Глава 57. Забытые раны
Некоторые воспоминания хочется
вымести из памяти, как мусор,
но они словно рассыпавшееся
битое стекло.
Мелкие осколки в укромных уголках –
иногда больно ранят.
«Дневники Ники», Настя Бонс.
– На что уставился, щенок? Припёрся, так заходи. Присядь рядом, – от отца семейства разило кислой капустой и дешевой водкой. Мирон поморщился и подавил непроизвольный рвотный рефлекс.

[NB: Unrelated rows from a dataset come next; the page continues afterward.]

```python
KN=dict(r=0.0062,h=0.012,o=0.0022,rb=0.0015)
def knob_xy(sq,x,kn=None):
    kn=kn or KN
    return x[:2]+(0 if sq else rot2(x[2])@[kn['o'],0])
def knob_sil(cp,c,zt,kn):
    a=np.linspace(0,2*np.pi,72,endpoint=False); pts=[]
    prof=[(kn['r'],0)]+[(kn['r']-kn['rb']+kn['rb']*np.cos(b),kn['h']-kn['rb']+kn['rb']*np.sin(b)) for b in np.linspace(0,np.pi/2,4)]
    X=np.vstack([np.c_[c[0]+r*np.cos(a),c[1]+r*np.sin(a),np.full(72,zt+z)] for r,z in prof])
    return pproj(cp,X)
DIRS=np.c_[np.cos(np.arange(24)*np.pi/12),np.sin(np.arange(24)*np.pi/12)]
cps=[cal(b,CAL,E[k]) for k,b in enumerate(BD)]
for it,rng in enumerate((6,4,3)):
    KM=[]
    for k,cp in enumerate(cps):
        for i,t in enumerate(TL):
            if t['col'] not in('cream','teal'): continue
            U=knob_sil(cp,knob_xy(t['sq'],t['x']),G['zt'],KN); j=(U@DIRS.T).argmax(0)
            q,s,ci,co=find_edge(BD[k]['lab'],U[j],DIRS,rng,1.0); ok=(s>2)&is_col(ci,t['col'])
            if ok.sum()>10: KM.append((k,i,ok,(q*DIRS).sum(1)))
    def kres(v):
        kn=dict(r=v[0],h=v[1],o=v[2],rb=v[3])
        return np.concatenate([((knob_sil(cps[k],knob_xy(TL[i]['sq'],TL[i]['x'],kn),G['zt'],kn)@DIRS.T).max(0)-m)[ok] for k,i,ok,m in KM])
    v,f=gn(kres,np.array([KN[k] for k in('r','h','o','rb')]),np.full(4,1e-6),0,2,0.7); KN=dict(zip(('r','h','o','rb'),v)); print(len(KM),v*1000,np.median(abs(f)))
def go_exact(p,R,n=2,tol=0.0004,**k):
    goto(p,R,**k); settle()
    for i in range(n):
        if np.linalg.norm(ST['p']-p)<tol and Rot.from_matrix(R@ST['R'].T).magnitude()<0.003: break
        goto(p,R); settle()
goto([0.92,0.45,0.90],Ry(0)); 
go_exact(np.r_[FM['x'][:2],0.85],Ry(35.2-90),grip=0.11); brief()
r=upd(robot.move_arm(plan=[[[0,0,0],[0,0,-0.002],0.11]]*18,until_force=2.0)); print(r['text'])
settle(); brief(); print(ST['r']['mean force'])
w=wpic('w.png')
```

Много недель в этом доме ничего не менялось. Кухня, как и всегда, была завалена дюжиной пустых бутылок и окурков, валяющихся тут и там. Грязная посуда давно обросла грязью и памятью о том, что на ней когда-то подавали к столу. Она кочевала со стола на подоконник и обратно, не посещая мойку даже в перерывах между закусками к сорокоградусной и пиву.